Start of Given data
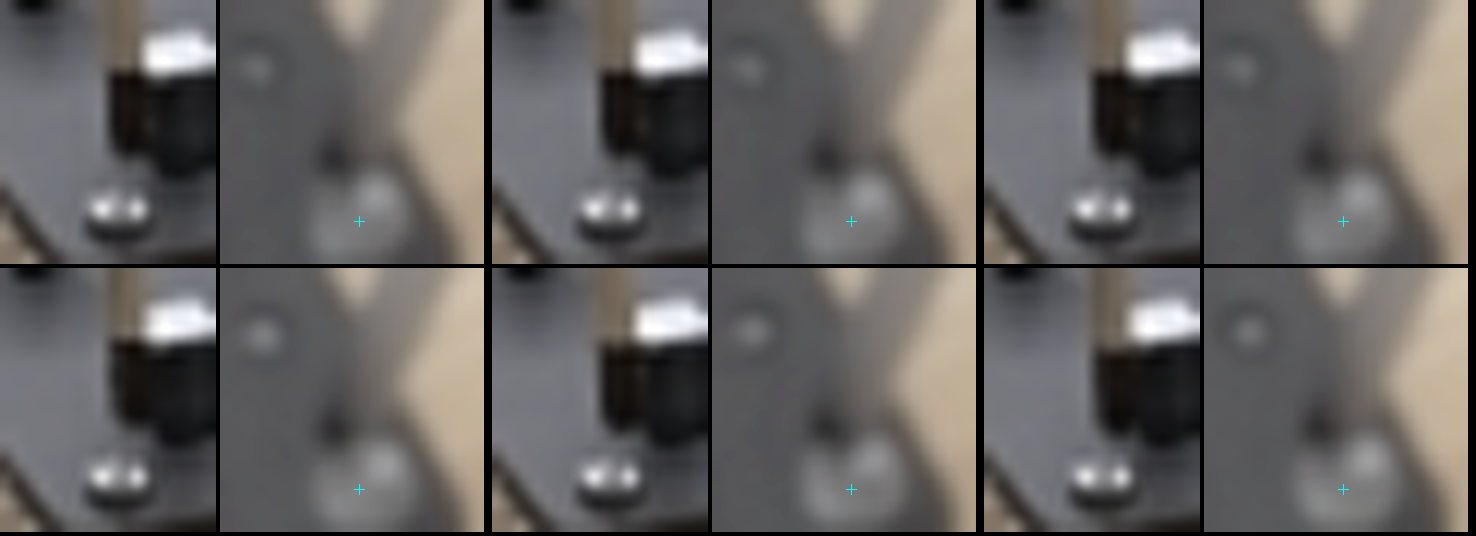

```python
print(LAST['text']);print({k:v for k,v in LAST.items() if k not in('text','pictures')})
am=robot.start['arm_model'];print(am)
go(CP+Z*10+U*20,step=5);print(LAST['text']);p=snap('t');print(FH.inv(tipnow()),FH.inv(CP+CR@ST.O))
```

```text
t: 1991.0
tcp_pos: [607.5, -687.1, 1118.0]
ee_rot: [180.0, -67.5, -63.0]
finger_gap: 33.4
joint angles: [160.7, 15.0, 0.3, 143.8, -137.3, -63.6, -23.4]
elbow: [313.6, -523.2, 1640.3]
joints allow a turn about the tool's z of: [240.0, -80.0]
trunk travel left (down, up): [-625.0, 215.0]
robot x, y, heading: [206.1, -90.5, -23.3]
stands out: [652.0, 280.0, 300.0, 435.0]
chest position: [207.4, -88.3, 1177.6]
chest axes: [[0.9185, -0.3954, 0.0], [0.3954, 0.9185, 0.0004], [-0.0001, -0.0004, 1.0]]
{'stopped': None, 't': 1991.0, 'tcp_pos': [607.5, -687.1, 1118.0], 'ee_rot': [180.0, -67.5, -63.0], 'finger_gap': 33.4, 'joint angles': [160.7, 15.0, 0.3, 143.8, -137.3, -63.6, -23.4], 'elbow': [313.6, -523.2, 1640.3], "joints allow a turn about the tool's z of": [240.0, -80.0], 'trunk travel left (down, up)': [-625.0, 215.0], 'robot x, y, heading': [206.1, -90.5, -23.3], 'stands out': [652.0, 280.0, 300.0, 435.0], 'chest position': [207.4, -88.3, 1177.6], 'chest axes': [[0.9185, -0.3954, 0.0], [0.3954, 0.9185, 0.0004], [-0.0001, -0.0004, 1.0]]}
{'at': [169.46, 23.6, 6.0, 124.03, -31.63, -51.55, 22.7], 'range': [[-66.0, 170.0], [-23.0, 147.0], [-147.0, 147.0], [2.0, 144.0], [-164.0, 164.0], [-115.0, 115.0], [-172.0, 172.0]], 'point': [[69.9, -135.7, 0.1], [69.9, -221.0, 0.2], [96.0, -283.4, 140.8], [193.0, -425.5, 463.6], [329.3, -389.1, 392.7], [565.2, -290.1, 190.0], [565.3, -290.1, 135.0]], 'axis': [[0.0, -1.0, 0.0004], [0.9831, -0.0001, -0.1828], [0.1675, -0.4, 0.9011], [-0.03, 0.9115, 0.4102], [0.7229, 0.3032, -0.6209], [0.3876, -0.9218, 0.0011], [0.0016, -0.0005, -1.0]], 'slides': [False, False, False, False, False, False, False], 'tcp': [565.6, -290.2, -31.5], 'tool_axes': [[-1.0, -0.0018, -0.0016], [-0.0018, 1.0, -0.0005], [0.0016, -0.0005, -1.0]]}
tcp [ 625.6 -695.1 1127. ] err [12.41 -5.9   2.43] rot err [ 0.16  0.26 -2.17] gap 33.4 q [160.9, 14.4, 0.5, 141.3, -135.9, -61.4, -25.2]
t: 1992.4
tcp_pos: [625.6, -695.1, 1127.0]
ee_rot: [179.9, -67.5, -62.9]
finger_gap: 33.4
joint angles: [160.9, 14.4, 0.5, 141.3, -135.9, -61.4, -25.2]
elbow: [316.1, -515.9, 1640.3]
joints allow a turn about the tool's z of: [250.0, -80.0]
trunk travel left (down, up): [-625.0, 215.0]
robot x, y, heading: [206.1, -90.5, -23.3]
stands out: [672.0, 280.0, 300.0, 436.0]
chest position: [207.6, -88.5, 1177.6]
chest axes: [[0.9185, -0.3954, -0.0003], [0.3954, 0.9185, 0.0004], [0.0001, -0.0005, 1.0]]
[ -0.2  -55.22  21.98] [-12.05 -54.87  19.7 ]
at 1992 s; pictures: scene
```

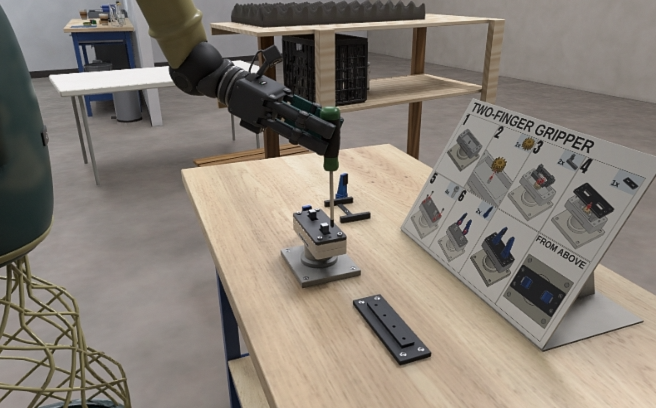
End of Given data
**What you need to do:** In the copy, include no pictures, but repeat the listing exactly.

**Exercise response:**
```python
print(LAST['text']);print({k:v for k,v in LAST.items() if k not in('text','pictures')})
am=robot.start['arm_model'];print(am)
go(CP+Z*10+U*20,step=5);print(LAST['text']);p=snap('t');print(FH.inv(tipnow()),FH.inv(CP+CR@ST.O))
```

```text
t: 1991.0
tcp_pos: [607.5, -687.1, 1118.0]
ee_rot: [180.0, -67.5, -63.0]
finger_gap: 33.4
joint angles: [160.7, 15.0, 0.3, 143.8, -137.3, -63.6, -23.4]
elbow: [313.6, -523.2, 1640.3]
joints allow a turn about the tool's z of: [240.0, -80.0]
trunk travel left (down, up): [-625.0, 215.0]
robot x, y, heading: [206.1, -90.5, -23.3]
stands out: [652.0, 280.0, 300.0, 435.0]
chest position: [207.4, -88.3, 1177.6]
chest axes: [[0.9185, -0.3954, 0.0], [0.3954, 0.9185, 0.0004], [-0.0001, -0.0004, 1.0]]
{'stopped': None, 't': 1991.0, 'tcp_pos': [607.5, -687.1, 1118.0], 'ee_rot': [180.0, -67.5, -63.0], 'finger_gap': 33.4, 'joint angles': [160.7, 15.0, 0.3, 143.8, -137.3, -63.6, -23.4], 'elbow': [313.6, -523.2, 1640.3], "joints allow a turn about the tool's z of": [240.0, -80.0], 'trunk travel left (down, up)': [-625.0, 215.0], 'robot x, y, heading': [206.1, -90.5, -23.3], 'stands out': [652.0, 280.0, 300.0, 435.0], 'chest position': [207.4, -88.3, 1177.6], 'chest axes': [[0.9185, -0.3954, 0.0], [0.3954, 0.9185, 0.0004], [-0.0001, -0.0004, 1.0]]}
{'at': [169.46, 23.6, 6.0, 124.03, -31.63, -51.55, 22.7], 'range': [[-66.0, 170.0], [-23.0, 147.0], [-147.0, 147.0], [2.0, 144.0], [-164.0, 164.0], [-115.0, 115.0], [-172.0, 172.0]], 'point': [[69.9, -135.7, 0.1], [69.9, -221.0, 0.2], [96.0, -283.4, 140.8], [193.0, -425.5, 463.6], [329.3, -389.1, 392.7], [565.2, -290.1, 190.0], [565.3, -290.1, 135.0]], 'axis': [[0.0, -1.0, 0.0004], [0.9831, -0.0001, -0.1828], [0.1675, -0.4, 0.9011], [-0.03, 0.9115, 0.4102], [0.7229, 0.3032, -0.6209], [0.3876, -0.9218, 0.0011], [0.0016, -0.0005, -1.0]], 'slides': [False, False, False, False, False, False, False], 'tcp': [565.6, -290.2, -31.5], 'tool_axes': [[-1.0, -0.0018, -0.0016], [-0.0018, 1.0, -0.0005], [0.0016, -0.0005, -1.0]]}
tcp [ 625.6 -695.1 1127. ] err [12.41 -5.9   2.43] rot err [ 0.16  0.26 -2.17] gap 33.4 q [160.9, 14.4, 0.5, 141.3, -135.9, -61.4, -25.2]
t: 1992.4
tcp_pos: [625.6, -695.1, 1127.0]
ee_rot: [179.9, -67.5, -62.9]
finger_gap: 33.4
joint angles: [160.9, 14.4, 0.5, 141.3, -135.9, -61.4, -25.2]
elbow: [316.1, -515.9, 1640.3]
joints allow a turn about the tool's z of: [250.0, -80.0]
trunk travel left (down, up): [-625.0, 215.0]
robot x, y, heading: [206.1, -90.5, -23.3]
stands out: [672.0, 280.0, 300.0, 436.0]
chest position: [207.6, -88.5, 1177.6]
chest axes: [[0.9185, -0.3954, -0.0003], [0.3954, 0.9185, 0.0004], [0.0001, -0.0005, 1.0]]
[ -0.2  -55.22  21.98] [-12.05 -54.87  19.7 ]
at 1992 s; pictures: scene
```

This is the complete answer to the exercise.